Indeed, “The majority of civil disputes today are resolved not by laypeople serving as jurors but through private and publicly funded settlement and arbitration proceedings.” And as we know, arbitration as a method of resolving important disputes is generally not chosen by harmed consumers or workers, but is rather forced on them by the very companies that hurt them. (Here’s our most recent post about that.)
What we also found interesting was how the authors connect this to a far broader trend, i.e. attacks on our democratic system of government. Take note anyone who cares about our nation’s recent precipitous slide towards anti-democratic laws and institutions. They write,
Still, in this time when the future of American democracy is in greater peril than we have ever experienced in our lifetimes, which coincides with our slow emergence from the ravages of a life-changing and deadly pandemic, we cannot forget that jury service provides a form of public participation and grassroots governance that the Founders considered as important in maintaining a democratic republic as voting itself.
Also, take note anyone who is wary of centralized government and privileged classes, and believes in juries as the essence of local governing.
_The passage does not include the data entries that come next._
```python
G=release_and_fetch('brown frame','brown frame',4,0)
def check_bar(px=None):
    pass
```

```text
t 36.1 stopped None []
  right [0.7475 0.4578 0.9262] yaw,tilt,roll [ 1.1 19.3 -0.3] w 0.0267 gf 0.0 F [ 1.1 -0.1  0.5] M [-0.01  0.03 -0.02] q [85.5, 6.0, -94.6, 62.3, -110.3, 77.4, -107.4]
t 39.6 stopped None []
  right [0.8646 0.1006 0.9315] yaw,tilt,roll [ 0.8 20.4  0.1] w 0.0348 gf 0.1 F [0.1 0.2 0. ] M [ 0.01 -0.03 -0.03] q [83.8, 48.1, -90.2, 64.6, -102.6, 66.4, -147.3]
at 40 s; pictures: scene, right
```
No matter ones political perspective, it should seem dire that the “civil jury has fallen into disrepair and neglect, ceding authority reposed by the Constitution in the people to unrepresentative judges, legislative bodies with little regard for our system of justice, and private actors who have locked the courthouse doors.”
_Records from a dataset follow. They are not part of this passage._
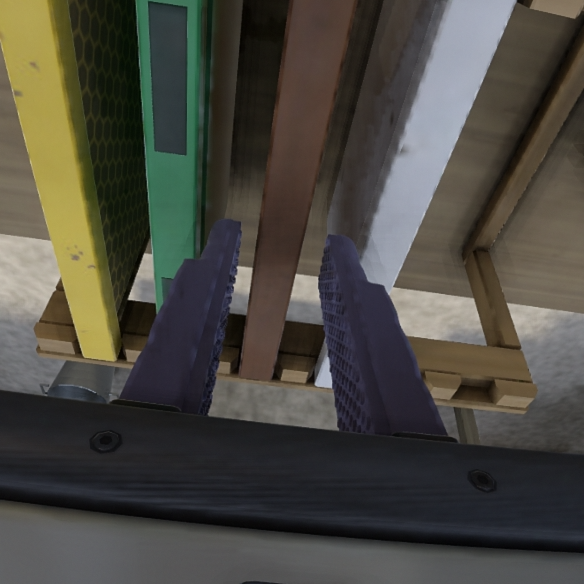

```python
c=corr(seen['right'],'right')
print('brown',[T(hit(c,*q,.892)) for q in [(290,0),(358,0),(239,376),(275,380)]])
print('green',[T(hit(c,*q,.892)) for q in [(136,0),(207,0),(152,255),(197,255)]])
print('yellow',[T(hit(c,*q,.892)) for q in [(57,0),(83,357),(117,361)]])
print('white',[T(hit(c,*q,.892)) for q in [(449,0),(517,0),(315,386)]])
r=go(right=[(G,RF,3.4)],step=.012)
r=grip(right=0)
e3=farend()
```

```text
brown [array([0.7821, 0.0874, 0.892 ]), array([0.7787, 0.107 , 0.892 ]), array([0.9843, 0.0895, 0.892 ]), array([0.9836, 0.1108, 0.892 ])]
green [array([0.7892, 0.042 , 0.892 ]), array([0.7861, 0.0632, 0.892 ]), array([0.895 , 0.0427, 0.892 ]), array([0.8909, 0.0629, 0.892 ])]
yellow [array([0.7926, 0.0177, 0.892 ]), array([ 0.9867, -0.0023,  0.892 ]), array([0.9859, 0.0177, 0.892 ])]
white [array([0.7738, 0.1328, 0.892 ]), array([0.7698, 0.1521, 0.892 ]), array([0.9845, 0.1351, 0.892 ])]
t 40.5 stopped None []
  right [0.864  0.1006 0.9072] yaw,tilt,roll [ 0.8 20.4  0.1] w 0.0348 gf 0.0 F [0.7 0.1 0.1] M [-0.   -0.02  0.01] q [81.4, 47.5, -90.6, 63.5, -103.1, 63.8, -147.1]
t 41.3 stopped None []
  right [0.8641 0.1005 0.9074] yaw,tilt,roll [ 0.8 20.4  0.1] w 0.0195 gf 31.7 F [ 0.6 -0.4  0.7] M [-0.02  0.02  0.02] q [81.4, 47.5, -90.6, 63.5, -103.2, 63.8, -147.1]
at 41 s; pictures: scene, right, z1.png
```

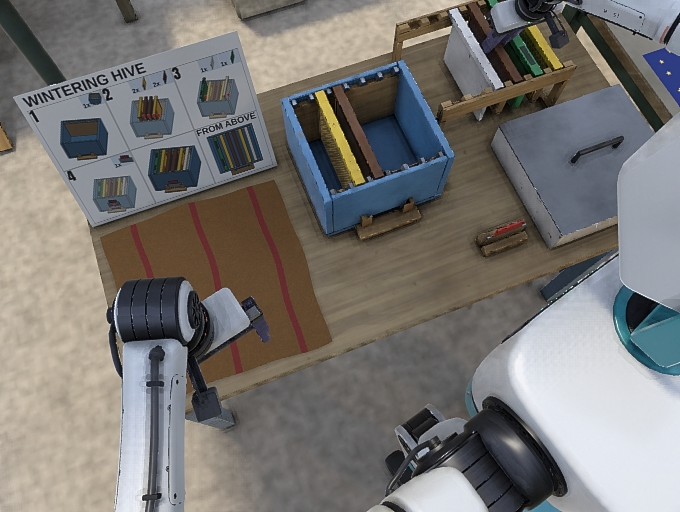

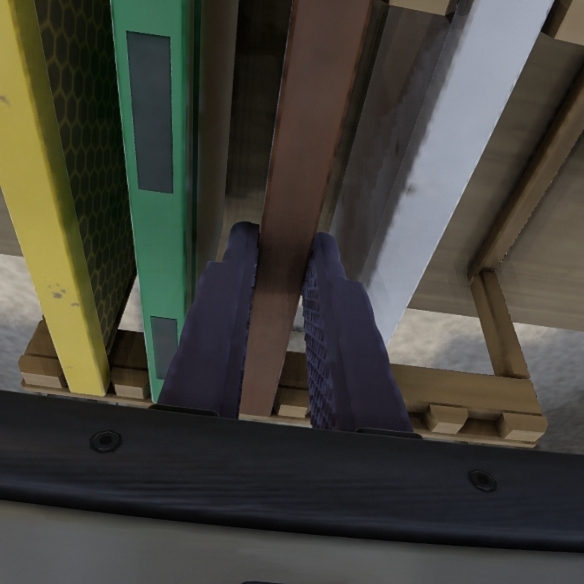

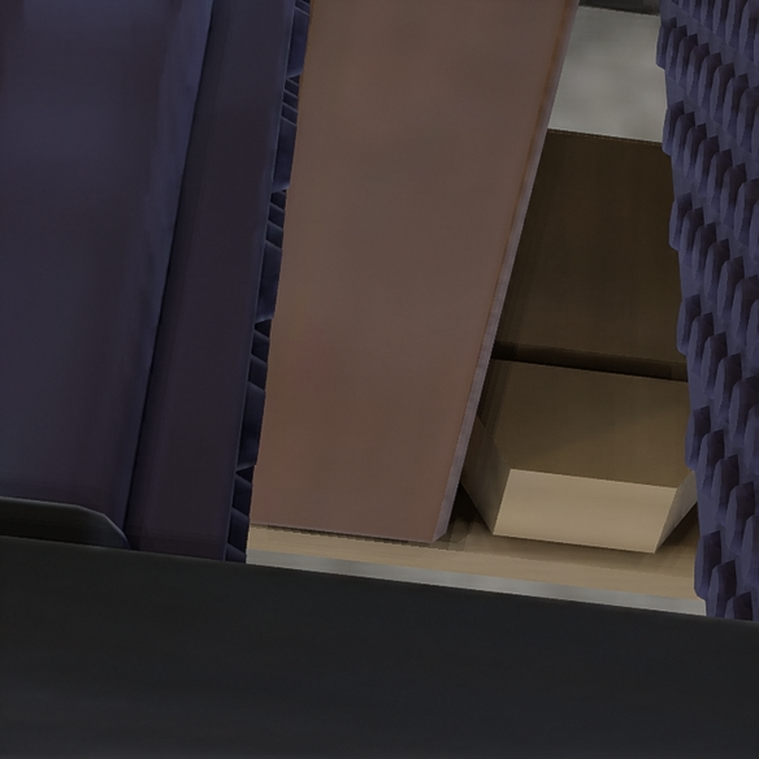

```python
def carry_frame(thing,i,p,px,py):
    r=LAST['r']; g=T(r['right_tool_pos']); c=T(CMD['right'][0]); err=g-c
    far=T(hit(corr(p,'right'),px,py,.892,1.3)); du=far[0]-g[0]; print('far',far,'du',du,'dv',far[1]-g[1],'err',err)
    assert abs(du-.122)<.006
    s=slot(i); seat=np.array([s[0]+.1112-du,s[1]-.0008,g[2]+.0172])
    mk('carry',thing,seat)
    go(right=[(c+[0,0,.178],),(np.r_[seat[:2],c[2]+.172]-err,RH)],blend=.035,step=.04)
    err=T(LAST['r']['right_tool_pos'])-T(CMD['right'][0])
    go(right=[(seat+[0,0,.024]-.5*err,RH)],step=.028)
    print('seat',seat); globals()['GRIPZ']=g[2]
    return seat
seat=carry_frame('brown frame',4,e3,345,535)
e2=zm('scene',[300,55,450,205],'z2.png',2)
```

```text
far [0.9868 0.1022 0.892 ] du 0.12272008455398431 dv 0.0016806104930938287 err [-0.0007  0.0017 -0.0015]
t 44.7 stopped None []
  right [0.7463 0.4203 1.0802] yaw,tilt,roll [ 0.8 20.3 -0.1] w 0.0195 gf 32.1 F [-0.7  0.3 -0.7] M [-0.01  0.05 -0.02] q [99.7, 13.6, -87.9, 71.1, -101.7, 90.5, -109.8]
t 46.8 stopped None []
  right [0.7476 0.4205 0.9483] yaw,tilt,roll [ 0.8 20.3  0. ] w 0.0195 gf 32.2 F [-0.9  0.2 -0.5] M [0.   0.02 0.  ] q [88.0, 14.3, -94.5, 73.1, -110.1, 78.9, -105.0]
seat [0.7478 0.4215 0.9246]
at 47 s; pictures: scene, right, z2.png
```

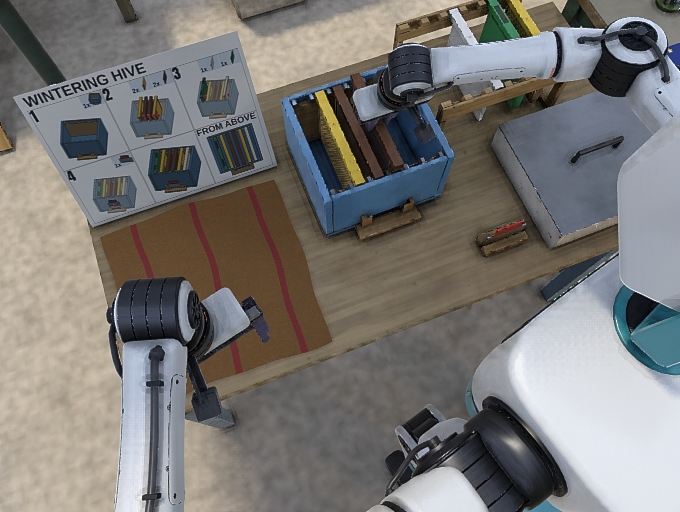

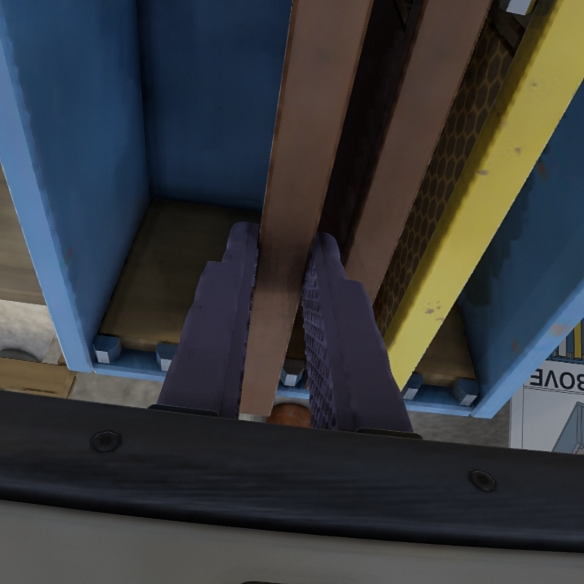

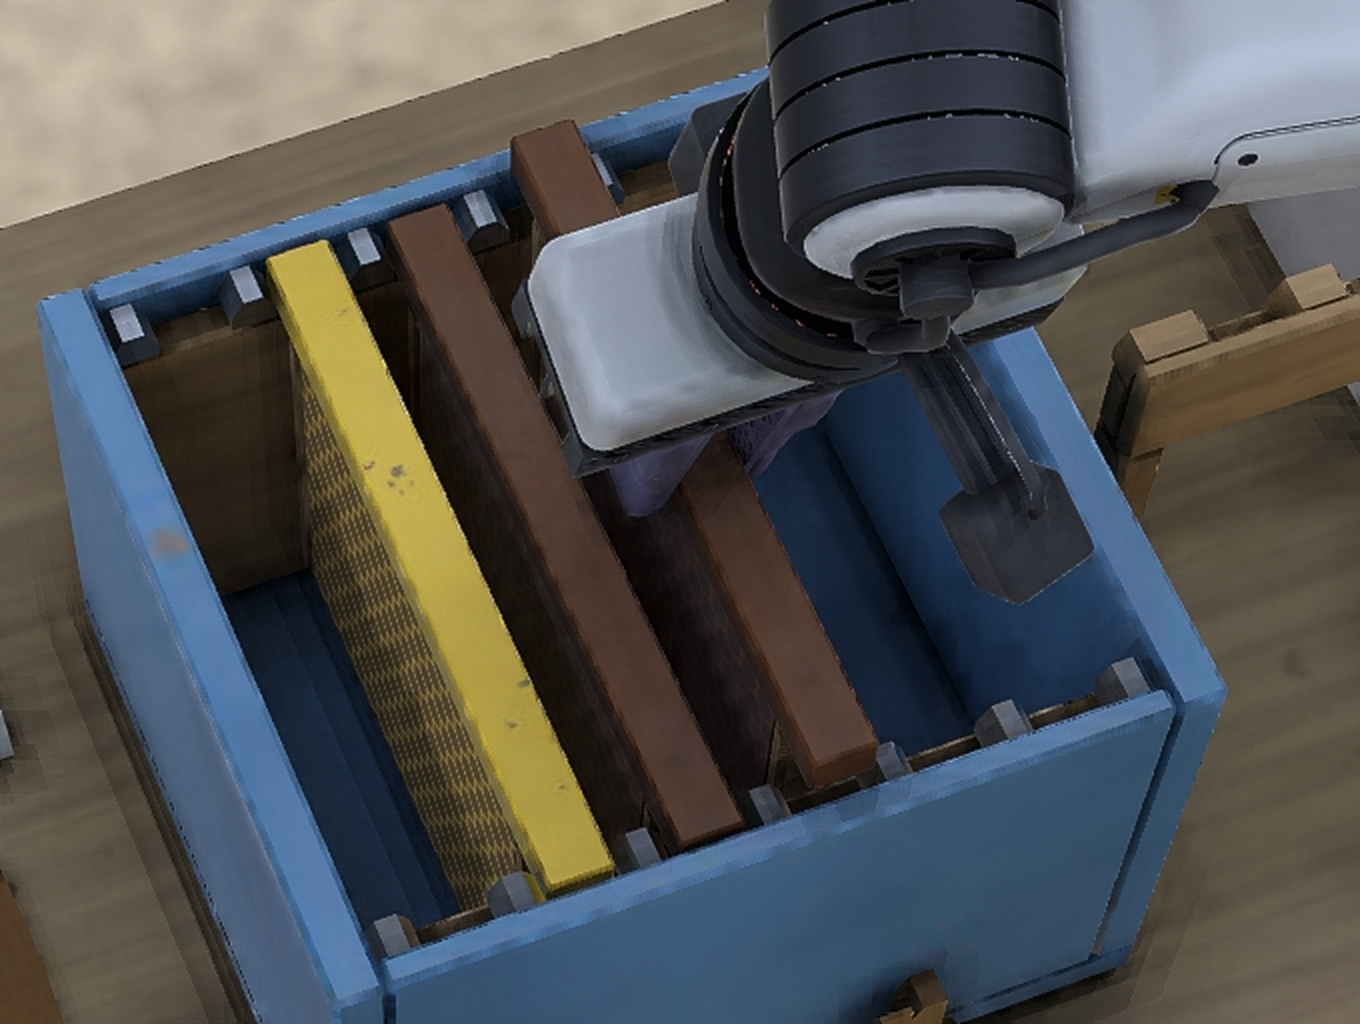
The article debunks many myths about civil juries and then proposes some reforms, “focused on removing barriers to jury access and enhancing fair and accurate jury fact-finding.” These reforms include:
- Eliminate legislation capping the jury’s damage-setting authority
- Expand the use of innovative procedural tracks, such as expedited jury trial projects
- Ensure that juries represent the communities from which they are drawn
- Require the use of twelve-person civil juries
- Adopt active jury reforms
Given the breadth of support for the civil jury system from all sides of the political spectrum, these should be no-brainers.